Although a mere 16 sculptures adorned the exhibition spaces at the opening of the Nationalgalerie in 1876, for more than a century the collection has been growing steadily through purchases made by the museum directors and gifts. Today, the Alte Nationalgalerie’s sculpture collection is considered the most comprehensive collection of sculptural art created during the long 19th century. It occupies an exceptional place within the German museum landscape, quantitatively and qualitatively.
Outstanding works by renowned national and international artists are represented in the collection, including Reinhold Begas, Antonio Canova, Edgar Degas, Max Klinger, Aristide Maillol, Constantin Meunier, Elisabet Ney, Auguste Rodin, Berthel Thorvaldsen, but also lesser-known artists. The sculptors Johann Gottfried Schadow and Christian Daniel Rauch ‒ protagonists of the Berliner Bildhauerschule (Berlin Sculpture School) are represented with extensive bodies of works and large segments of their estates that came to the museum.
Bernhard Maaz’s two-volume publication Nationalgalerie Berlin. Das XIX. Jahrhundert. Bestandskatalog der Skulpturen (2006) was the first complete, scholarly study and annotated publication of the Nationalgalerie’s holdings. It encompasses 1465 works of sculpture dating from the periods between the French Revolution and the First World War. Works made in the most diverse materials were described without prioritisation of artistic recognition or the changing appreciation for different materials over time. In addition to the supposedly “noble” sculptural materials designed to last, such as marble and bronze, many works are made in fragile plaster and alabaster, in wax, clay, wood and ivory. They include original models, casts and one-of-a-kind objects, occasionally in different combinations and variously coloured versions.

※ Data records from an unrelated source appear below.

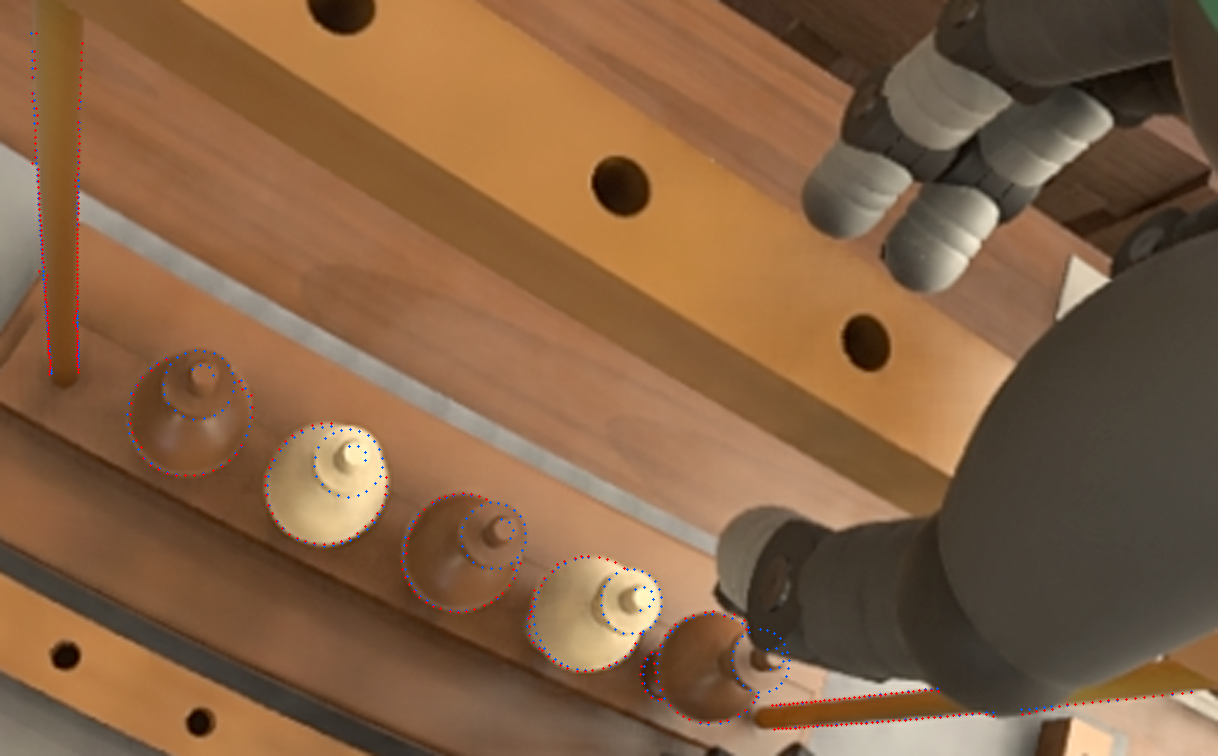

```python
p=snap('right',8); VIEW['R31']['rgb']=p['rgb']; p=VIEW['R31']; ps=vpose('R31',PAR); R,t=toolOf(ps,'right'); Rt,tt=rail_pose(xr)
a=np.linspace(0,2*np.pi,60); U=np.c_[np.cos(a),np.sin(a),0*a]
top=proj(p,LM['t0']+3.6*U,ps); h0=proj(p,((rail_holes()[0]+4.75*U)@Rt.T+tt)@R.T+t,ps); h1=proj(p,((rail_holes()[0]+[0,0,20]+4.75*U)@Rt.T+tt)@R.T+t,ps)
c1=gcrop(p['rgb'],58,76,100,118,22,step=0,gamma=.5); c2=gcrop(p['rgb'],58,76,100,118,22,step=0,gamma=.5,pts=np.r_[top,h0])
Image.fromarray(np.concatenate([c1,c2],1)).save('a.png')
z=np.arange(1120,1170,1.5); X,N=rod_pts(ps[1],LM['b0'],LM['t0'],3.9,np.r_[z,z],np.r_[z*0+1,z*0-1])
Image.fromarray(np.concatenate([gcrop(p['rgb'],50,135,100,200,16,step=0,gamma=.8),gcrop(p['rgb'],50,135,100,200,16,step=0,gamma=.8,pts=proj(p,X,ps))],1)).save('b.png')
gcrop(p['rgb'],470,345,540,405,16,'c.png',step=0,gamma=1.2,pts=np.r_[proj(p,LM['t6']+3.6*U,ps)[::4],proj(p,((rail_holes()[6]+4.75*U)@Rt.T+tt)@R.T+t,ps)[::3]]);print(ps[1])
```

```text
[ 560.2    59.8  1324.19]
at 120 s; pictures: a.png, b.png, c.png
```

The two-volume publication was produced over two decades. It sought to be a review of the increasingly complex collection, which was primarily affected by the reunification of the Staatliche Museen zu Berlin and the mergers of the holdings in East and West Berlin. It also includes all the works in the collection that are shown outside the Alte Nationalgalerie. Here, in particular, the Friedrichswerderschen Kirche (Friedrichswerder Church) – built by Karl Friedrich Schinkel not far from the Museumsinsel – should be noted. It has been used as a museum church and branch of the Alte Nationalgalerie for sculpture since 1987. In the same category are also the Nationalgalerie loans exhibited at the Christian Daniel Rauch-Museum in Bad Arolsen. Lost works and “Fremdbesitz” (third-party ownership) are omitted. These works are documented in separate catalogues. The annotated texts to the artworks in the print publication are currently being enhanced with new research findings, the works are being rephotographed, and they are successively placed online.